17Nelly Las a à cœur de montrer ce que le féminisme a changé chez les femmes juives qui ont adopté cette démarche, la source de renouvellement qu’il a été pour elles lorsqu’elles ont persisté à maintenir une pratique religieuse. Leur féminisme a permis de revisiter certains aspects par trop misogynes du judaïsme. Autant le féminisme fondé sur l’égalité des conditions avait peu de chances de trouver un appui au sein du judaïsme, excepté dans les mouvements réformé et conservative qui ont fait de la question de l’égalité des conditions un axe majeur des changements qu’ils ont introduit, autant l’orthodoxie pouvait être plus sensible à un féminisme axé sur l’idée d’une différence intrinsèque et une expérience féminine singulière. Cependant, le judaïsme orthodoxe n’est pas figé comme il aimerait le croire : la scolarisation des jeunes femmes, l’accès au savoir universitaire, l’émergence de leaders au sein du secteur rational-religieux comme de l’orthodoxie moderne rend plus difficile le maintien de la coutume qui dispense de l’étude de la loi.
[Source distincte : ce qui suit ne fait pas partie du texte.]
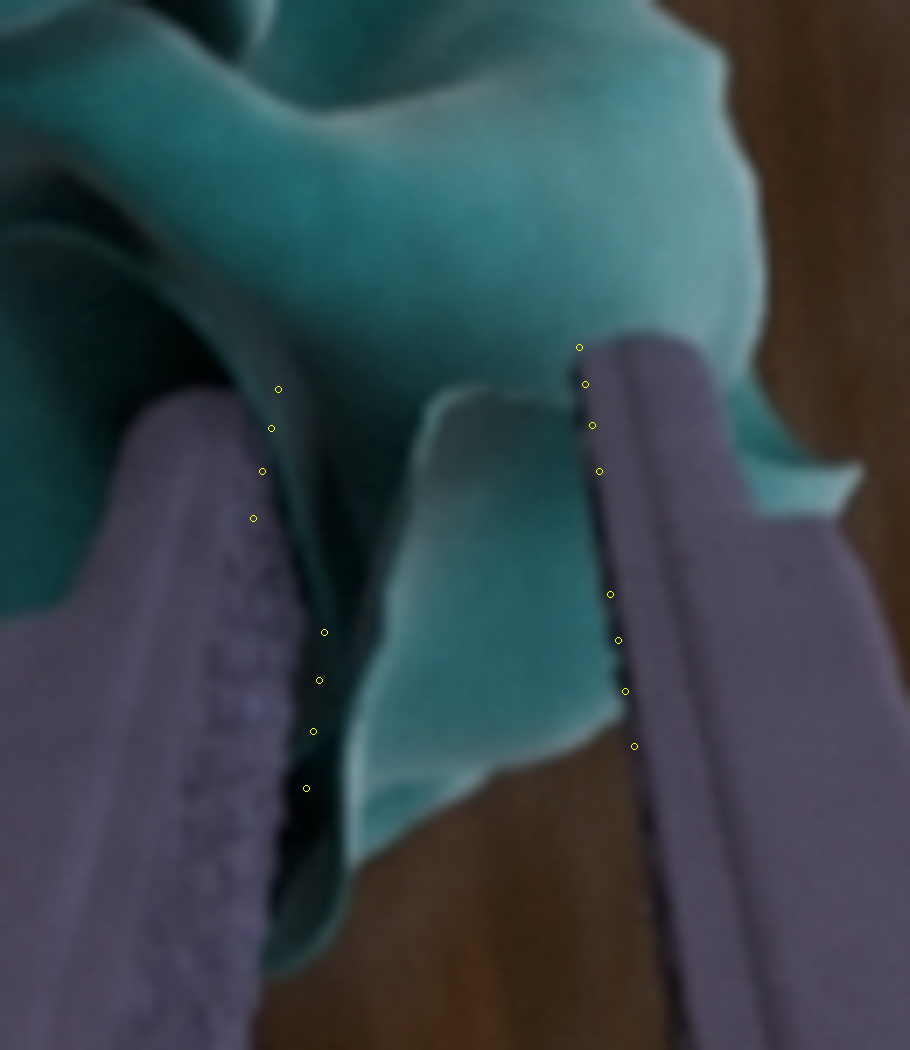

Toutefois, ces évolutions remarquables et salutaires suscitent des réactions régressives : l’émotion générale en Israël suscitée par des pratiques d’exclusion des femmes de la vie publique montre que le débat fait rage, et pas seulement entre laïcs et religieux, mais également au sein du monde religieux.

18Contestation extérieure ou cheminement intérieur sont au niveau de l’individu deux voies mutuellement exclusives. On choisit l’une ou l’autre, pas les deux. Au niveau social cependant, elles se complètent : en ces temps où les religions sont radicales et triomphantes, les deux voies sont indispensables : les féministes de l’intérieur doivent poursuivre leur entreprise ambitieuse tandis que les féministes extérieures à toute pratique religieuse doivent maintenir la pression qu’elles exercent.

19Ce qui ressort clairement de tous ces débats, c’est qu’il n’y a pas d’identité de vue de tous les féministes sur le judaïsme, le sionisme et Israël. Nelly Las fait valoir les nuances et les distinctions, les divergences et les oppositions, et montre bien la relativité des prises de position féministes. Relativité, mais non relativisme : elle ne considère pas que toutes les opinions se valent. D’une certaine manière, elle retourne contre le féminisme sa démarche fondatrice : féministes d’Europe et d’Amérique, dites-moi ce que vous pensez du judaïsme, du sionisme et de l’État d’Israël, et je vous dirai ce que vous êtes. Le critère est tout aussi réducteur, mais, là aussi, révélateur.

20Si l’on pousse ce constat de la pluralité d’opinions jusqu’au bout, il peut sembler vain de chercher à dégager une synthèse. Du coup, cette diversité, loin de laisser perplexe, est source d’encouragement. Le féminisme n’est pas, comme on se complaît à le décrire et à le caricaturer, une pensée unique. Sur le judaïsme, le sionisme et Israël, il n’y a pas de position féministe dogmatique, il n’y a que des féministes qui s’expriment. Librement.